APT argues that Hoendermis is collaterally estopped from asserting that she was wrongfully terminated because the Department of Labor and Workforce Development found that she was terminated for misconduct. Hoendermis argues that the department's decision does not have a collateral estoppel effect on her case because the department did not address all of the issues involved in the current case, and also that collateral estoppel should not apply to decisions from her unemployment compensation proceedings because those proceedings did not provide enough incentive to fully litigate the issues.

We may consider collateral estoppel as a basis for summary judgment even though the superior court did not base its summary judgment decision on those grounds.[26]
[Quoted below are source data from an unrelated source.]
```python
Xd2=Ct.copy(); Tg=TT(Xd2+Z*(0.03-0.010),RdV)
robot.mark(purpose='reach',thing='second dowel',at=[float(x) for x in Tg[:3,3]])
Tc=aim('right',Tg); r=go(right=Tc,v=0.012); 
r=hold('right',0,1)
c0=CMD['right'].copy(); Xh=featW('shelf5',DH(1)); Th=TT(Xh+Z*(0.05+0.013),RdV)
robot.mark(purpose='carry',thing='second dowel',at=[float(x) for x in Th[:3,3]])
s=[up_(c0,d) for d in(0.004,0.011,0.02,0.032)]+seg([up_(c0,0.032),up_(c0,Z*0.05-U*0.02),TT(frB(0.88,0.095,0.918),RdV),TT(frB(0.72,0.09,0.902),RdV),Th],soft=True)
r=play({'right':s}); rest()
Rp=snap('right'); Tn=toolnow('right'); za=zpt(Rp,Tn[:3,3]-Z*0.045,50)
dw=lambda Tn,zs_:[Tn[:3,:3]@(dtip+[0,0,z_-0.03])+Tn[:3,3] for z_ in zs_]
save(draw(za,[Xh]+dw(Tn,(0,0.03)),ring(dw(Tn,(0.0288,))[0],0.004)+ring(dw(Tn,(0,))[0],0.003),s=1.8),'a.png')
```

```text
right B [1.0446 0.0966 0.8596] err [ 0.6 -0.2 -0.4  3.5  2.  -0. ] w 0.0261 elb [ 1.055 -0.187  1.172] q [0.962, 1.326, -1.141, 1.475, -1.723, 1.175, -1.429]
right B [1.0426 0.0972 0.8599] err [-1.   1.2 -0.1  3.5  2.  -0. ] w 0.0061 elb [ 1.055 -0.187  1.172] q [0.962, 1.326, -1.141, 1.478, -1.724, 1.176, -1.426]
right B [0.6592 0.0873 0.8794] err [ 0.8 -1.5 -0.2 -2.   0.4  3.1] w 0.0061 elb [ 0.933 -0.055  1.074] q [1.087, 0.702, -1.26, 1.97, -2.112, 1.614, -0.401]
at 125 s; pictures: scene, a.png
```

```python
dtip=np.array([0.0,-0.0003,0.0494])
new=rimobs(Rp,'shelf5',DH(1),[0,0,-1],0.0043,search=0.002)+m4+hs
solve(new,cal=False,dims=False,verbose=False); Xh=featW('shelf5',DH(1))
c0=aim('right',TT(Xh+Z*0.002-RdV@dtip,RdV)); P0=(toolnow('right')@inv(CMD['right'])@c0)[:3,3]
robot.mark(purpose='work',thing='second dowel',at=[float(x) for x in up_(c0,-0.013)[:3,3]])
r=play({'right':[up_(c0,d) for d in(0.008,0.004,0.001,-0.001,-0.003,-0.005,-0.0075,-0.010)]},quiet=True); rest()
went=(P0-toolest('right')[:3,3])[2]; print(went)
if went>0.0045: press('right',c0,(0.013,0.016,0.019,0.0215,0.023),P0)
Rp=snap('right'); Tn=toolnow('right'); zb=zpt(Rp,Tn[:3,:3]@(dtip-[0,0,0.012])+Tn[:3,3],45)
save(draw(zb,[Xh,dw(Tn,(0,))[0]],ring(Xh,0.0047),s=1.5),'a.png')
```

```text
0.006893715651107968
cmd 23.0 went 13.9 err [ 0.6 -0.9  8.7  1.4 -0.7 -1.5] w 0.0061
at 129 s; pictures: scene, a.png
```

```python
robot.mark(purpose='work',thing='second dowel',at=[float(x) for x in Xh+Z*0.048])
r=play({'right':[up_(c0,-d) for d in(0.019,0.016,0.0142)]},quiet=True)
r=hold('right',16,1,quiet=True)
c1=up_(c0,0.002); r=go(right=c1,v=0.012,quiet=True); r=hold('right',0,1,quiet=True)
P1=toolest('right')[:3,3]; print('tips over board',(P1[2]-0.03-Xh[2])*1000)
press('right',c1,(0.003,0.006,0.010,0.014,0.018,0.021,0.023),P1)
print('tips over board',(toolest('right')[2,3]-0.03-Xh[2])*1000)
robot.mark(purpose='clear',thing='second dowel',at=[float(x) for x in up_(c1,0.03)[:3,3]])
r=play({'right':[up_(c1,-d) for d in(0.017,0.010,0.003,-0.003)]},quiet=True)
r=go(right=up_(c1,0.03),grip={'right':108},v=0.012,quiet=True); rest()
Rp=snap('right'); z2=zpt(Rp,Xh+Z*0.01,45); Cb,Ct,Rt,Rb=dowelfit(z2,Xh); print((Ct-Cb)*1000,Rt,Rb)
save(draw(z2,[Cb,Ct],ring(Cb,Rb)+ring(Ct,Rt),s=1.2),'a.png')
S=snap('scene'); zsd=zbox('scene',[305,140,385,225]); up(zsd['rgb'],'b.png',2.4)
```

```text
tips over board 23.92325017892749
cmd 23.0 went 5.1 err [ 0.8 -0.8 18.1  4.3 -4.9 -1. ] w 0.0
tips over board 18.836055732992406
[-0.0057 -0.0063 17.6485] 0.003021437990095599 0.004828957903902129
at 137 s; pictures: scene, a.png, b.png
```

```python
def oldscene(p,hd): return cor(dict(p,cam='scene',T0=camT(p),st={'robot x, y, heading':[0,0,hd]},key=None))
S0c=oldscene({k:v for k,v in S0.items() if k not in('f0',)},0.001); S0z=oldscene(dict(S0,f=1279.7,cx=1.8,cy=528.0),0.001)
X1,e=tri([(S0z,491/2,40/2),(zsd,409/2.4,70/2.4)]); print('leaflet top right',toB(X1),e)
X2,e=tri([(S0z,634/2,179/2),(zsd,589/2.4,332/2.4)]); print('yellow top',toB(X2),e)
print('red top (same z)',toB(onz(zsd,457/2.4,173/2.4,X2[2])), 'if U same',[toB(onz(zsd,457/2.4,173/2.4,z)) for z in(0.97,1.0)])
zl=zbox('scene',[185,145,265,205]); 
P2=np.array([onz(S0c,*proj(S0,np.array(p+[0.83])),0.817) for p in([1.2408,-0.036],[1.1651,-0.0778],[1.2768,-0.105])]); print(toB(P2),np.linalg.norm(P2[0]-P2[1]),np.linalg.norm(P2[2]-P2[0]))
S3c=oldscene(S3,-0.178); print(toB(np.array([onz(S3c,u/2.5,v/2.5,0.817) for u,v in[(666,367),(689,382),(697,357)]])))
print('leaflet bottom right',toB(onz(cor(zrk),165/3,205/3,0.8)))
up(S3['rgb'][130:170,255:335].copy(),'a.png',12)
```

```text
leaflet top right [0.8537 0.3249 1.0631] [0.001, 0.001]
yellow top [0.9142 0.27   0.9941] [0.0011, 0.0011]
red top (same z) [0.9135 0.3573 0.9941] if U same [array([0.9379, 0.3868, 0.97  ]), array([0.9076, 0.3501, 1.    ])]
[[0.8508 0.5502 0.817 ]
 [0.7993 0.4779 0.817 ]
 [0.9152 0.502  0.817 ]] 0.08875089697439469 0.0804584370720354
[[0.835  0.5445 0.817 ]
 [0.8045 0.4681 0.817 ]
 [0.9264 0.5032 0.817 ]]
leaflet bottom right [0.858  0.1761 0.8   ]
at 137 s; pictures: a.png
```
The decisions of administrative agencies can collaterally estop, or preclude, issues from relitigation in a judicial setting if the issue to be precluded is identical to the issue decided by the administrative agency.[27] However, collateral estoppel analysis "would not apply if the amount at stake in the present case differ[s] substantially from that in the [earlier] proceeding."[28] This is because the stakes in an unemployment compensation proceeding may be substantially less than those involved in a wrongful termination lawsuit, and this difference may be sufficient to render collateral estoppel from such agency determinations inappropriate. But we do not decide that question here.

We have held that the issue of employee misconduct considered by the Department of Labor is different than the issue of wrongful discharge.[29] The department only determines whether an employee is eligible for benefits; it does not examine the employer's *355 culpability.[30] In the case at hand, the department determined that Hoendermis was not eligible for full benefits due to misconduct. Hoendermis contends here that "[e]ven assuming that . . . [she] was at fault and committed misconduct at work," APT breached the covenant of good faith and fair dealing. The department did not address this issue in its adjudication. The department's decision that Hoendermis committed misconduct therefore does not preclude a court from examining Hoendermis's breach of covenant of good faith and fair dealing claim.

2. The policy manual did not guarantee progressive discipline.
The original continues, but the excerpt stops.